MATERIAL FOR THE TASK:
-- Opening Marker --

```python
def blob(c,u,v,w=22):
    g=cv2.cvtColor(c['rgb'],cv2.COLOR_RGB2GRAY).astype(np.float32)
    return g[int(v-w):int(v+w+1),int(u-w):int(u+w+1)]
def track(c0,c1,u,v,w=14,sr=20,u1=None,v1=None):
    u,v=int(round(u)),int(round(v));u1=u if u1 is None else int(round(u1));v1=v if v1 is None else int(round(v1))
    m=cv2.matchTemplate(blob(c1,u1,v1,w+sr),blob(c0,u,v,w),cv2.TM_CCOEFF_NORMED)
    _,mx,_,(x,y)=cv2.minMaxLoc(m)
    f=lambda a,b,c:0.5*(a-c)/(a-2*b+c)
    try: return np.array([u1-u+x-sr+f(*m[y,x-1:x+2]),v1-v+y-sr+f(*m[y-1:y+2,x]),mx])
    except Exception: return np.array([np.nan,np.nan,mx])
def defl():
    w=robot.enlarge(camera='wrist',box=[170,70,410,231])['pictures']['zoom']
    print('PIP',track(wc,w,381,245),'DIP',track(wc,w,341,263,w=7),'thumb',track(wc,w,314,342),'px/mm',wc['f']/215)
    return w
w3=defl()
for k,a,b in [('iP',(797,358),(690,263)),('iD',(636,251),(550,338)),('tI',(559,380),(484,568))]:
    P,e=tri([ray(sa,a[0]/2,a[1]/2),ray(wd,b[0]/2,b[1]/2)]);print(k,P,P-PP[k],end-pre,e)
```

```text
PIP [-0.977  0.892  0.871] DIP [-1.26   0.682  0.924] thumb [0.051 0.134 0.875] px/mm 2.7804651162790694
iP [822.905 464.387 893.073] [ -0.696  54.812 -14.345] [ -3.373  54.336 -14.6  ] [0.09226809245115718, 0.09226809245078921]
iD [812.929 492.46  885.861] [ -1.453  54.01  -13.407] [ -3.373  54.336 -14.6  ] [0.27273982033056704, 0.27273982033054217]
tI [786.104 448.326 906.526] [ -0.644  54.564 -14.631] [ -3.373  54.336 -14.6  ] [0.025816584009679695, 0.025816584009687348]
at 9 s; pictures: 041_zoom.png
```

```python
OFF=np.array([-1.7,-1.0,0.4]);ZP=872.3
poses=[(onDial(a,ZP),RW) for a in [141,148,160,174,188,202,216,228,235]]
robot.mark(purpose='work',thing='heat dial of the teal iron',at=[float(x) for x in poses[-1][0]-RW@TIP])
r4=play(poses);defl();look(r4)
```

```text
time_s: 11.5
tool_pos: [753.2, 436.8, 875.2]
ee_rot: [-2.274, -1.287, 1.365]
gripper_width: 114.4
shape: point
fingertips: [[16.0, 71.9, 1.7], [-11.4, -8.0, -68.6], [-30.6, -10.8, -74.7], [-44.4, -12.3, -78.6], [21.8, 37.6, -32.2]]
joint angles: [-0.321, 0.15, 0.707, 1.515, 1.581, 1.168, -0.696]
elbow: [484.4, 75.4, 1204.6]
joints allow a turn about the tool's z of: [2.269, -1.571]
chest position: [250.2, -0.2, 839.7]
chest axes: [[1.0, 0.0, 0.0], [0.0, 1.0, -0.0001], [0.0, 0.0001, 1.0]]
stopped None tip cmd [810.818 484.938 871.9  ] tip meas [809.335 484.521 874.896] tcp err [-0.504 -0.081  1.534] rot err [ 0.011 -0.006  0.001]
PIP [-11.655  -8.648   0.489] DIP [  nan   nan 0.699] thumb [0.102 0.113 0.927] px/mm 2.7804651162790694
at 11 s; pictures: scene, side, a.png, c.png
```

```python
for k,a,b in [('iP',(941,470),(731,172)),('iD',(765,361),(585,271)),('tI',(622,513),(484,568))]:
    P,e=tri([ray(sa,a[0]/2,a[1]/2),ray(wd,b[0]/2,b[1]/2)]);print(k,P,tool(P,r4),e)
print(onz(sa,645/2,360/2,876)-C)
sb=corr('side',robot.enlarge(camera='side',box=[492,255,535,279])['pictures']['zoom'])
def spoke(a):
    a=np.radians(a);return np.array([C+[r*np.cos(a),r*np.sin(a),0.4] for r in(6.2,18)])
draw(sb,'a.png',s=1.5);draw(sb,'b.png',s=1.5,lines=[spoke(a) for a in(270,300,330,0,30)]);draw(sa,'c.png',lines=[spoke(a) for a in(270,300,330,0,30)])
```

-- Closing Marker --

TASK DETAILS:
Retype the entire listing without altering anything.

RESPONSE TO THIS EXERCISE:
```python
def blob(c,u,v,w=22):
    g=cv2.cvtColor(c['rgb'],cv2.COLOR_RGB2GRAY).astype(np.float32)
    return g[int(v-w):int(v+w+1),int(u-w):int(u+w+1)]
def track(c0,c1,u,v,w=14,sr=20,u1=None,v1=None):
    u,v=int(round(u)),int(round(v));u1=u if u1 is None else int(round(u1));v1=v if v1 is None else int(round(v1))
    m=cv2.matchTemplate(blob(c1,u1,v1,w+sr),blob(c0,u,v,w),cv2.TM_CCOEFF_NORMED)
    _,mx,_,(x,y)=cv2.minMaxLoc(m)
    f=lambda a,b,c:0.5*(a-c)/(a-2*b+c)
    try: return np.array([u1-u+x-sr+f(*m[y,x-1:x+2]),v1-v+y-sr+f(*m[y-1:y+2,x]),mx])
    except Exception: return np.array([np.nan,np.nan,mx])
def defl():
    w=robot.enlarge(camera='wrist',box=[170,70,410,231])['pictures']['zoom']
    print('PIP',track(wc,w,381,245),'DIP',track(wc,w,341,263,w=7),'thumb',track(wc,w,314,342),'px/mm',wc['f']/215)
    return w
w3=defl()
for k,a,b in [('iP',(797,358),(690,263)),('iD',(636,251),(550,338)),('tI',(559,380),(484,568))]:
    P,e=tri([ray(sa,a[0]/2,a[1]/2),ray(wd,b[0]/2,b[1]/2)]);print(k,P,P-PP[k],end-pre,e)
```

```text
PIP [-0.977  0.892  0.871] DIP [-1.26   0.682  0.924] thumb [0.051 0.134 0.875] px/mm 2.7804651162790694
iP [822.905 464.387 893.073] [ -0.696  54.812 -14.345] [ -3.373  54.336 -14.6  ] [0.09226809245115718, 0.09226809245078921]
iD [812.929 492.46  885.861] [ -1.453  54.01  -13.407] [ -3.373  54.336 -14.6  ] [0.27273982033056704, 0.27273982033054217]
tI [786.104 448.326 906.526] [ -0.644  54.564 -14.631] [ -3.373  54.336 -14.6  ] [0.025816584009679695, 0.025816584009687348]
at 9 s; pictures: 041_zoom.png
```

```python
OFF=np.array([-1.7,-1.0,0.4]);ZP=872.3
poses=[(onDial(a,ZP),RW) for a in [141,148,160,174,188,202,216,228,235]]
robot.mark(purpose='work',thing='heat dial of the teal iron',at=[float(x) for x in poses[-1][0]-RW@TIP])
r4=play(poses);defl();look(r4)
```

```text
time_s: 11.5
tool_pos: [753.2, 436.8, 875.2]
ee_rot: [-2.274, -1.287, 1.365]
gripper_width: 114.4
shape: point
fingertips: [[16.0, 71.9, 1.7], [-11.4, -8.0, -68.6], [-30.6, -10.8, -74.7], [-44.4, -12.3, -78.6], [21.8, 37.6, -32.2]]
joint angles: [-0.321, 0.15, 0.707, 1.515, 1.581, 1.168, -0.696]
elbow: [484.4, 75.4, 1204.6]
joints allow a turn about the tool's z of: [2.269, -1.571]
chest position: [250.2, -0.2, 839.7]
chest axes: [[1.0, 0.0, 0.0], [0.0, 1.0, -0.0001], [0.0, 0.0001, 1.0]]
stopped None tip cmd [810.818 484.938 871.9  ] tip meas [809.335 484.521 874.896] tcp err [-0.504 -0.081  1.534] rot err [ 0.011 -0.006  0.001]
PIP [-11.655  -8.648   0.489] DIP [  nan   nan 0.699] thumb [0.102 0.113 0.927] px/mm 2.7804651162790694
at 11 s; pictures: scene, side, a.png, c.png
```

```python
for k,a,b in [('iP',(941,470),(731,172)),('iD',(765,361),(585,271)),('tI',(622,513),(484,568))]:
    P,e=tri([ray(sa,a[0]/2,a[1]/2),ray(wd,b[0]/2,b[1]/2)]);print(k,P,tool(P,r4),e)
print(onz(sa,645/2,360/2,876)-C)
sb=corr('side',robot.enlarge(camera='side',box=[492,255,535,279])['pictures']['zoom'])
def spoke(a):
    a=np.radians(a);return np.array([C+[r*np.cos(a),r*np.sin(a),0.4] for r in(6.2,18)])
draw(sb,'a.png',s=1.5);draw(sb,'b.png',s=1.5,lines=[spoke(a) for a in(270,300,330,0,30)]);draw(sa,'c.png',lines=[spoke(a) for a in(270,300,330,0,30)])
```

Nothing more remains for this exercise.